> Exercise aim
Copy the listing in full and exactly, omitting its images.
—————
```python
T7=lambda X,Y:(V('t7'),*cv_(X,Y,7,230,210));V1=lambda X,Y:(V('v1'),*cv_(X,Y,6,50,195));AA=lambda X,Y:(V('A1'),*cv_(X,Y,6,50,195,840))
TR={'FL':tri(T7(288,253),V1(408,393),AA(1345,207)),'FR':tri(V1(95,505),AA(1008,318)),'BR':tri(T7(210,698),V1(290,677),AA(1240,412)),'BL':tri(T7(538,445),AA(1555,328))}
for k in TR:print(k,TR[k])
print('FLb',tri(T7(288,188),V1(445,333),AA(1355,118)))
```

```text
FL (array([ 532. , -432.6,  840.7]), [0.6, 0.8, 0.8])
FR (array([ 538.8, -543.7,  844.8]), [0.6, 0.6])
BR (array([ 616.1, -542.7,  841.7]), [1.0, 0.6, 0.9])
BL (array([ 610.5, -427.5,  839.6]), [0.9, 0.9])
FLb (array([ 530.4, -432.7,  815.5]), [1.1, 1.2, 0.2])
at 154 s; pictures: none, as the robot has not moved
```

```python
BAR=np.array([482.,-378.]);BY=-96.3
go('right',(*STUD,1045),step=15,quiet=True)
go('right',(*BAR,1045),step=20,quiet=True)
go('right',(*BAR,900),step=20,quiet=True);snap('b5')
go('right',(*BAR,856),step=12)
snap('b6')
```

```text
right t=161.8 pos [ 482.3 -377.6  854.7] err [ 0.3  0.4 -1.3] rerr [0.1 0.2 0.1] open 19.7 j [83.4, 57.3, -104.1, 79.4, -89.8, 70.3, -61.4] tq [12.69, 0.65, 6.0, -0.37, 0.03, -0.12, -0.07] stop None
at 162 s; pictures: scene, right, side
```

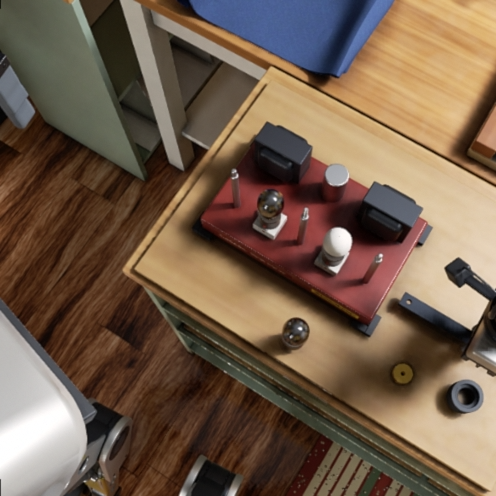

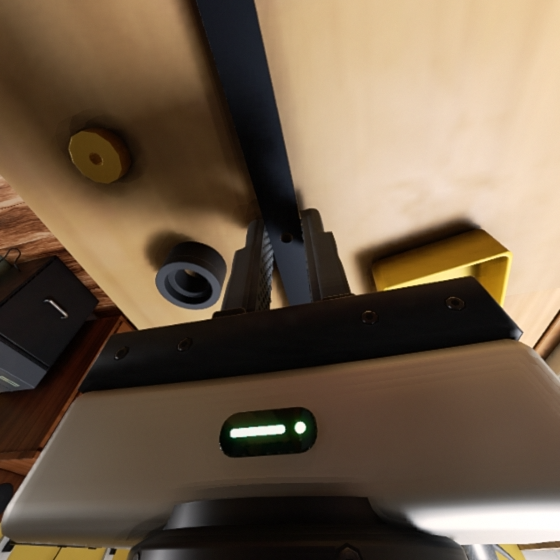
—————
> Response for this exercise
```python
T7=lambda X,Y:(V('t7'),*cv_(X,Y,7,230,210));V1=lambda X,Y:(V('v1'),*cv_(X,Y,6,50,195));AA=lambda X,Y:(V('A1'),*cv_(X,Y,6,50,195,840))
TR={'FL':tri(T7(288,253),V1(408,393),AA(1345,207)),'FR':tri(V1(95,505),AA(1008,318)),'BR':tri(T7(210,698),V1(290,677),AA(1240,412)),'BL':tri(T7(538,445),AA(1555,328))}
for k in TR:print(k,TR[k])
print('FLb',tri(T7(288,188),V1(445,333),AA(1355,118)))
```

```text
FL (array([ 532. , -432.6,  840.7]), [0.6, 0.8, 0.8])
FR (array([ 538.8, -543.7,  844.8]), [0.6, 0.6])
BR (array([ 616.1, -542.7,  841.7]), [1.0, 0.6, 0.9])
BL (array([ 610.5, -427.5,  839.6]), [0.9, 0.9])
FLb (array([ 530.4, -432.7,  815.5]), [1.1, 1.2, 0.2])
at 154 s; pictures: none, as the robot has not moved
```

```python
BAR=np.array([482.,-378.]);BY=-96.3
go('right',(*STUD,1045),step=15,quiet=True)
go('right',(*BAR,1045),step=20,quiet=True)
go('right',(*BAR,900),step=20,quiet=True);snap('b5')
go('right',(*BAR,856),step=12)
snap('b6')
```

```text
right t=161.8 pos [ 482.3 -377.6  854.7] err [ 0.3  0.4 -1.3] rerr [0.1 0.2 0.1] open 19.7 j [83.4, 57.3, -104.1, 79.4, -89.8, 70.3, -61.4] tq [12.69, 0.65, 6.0, -0.37, 0.03, -0.12, -0.07] stop None
at 162 s; pictures: scene, right, side
```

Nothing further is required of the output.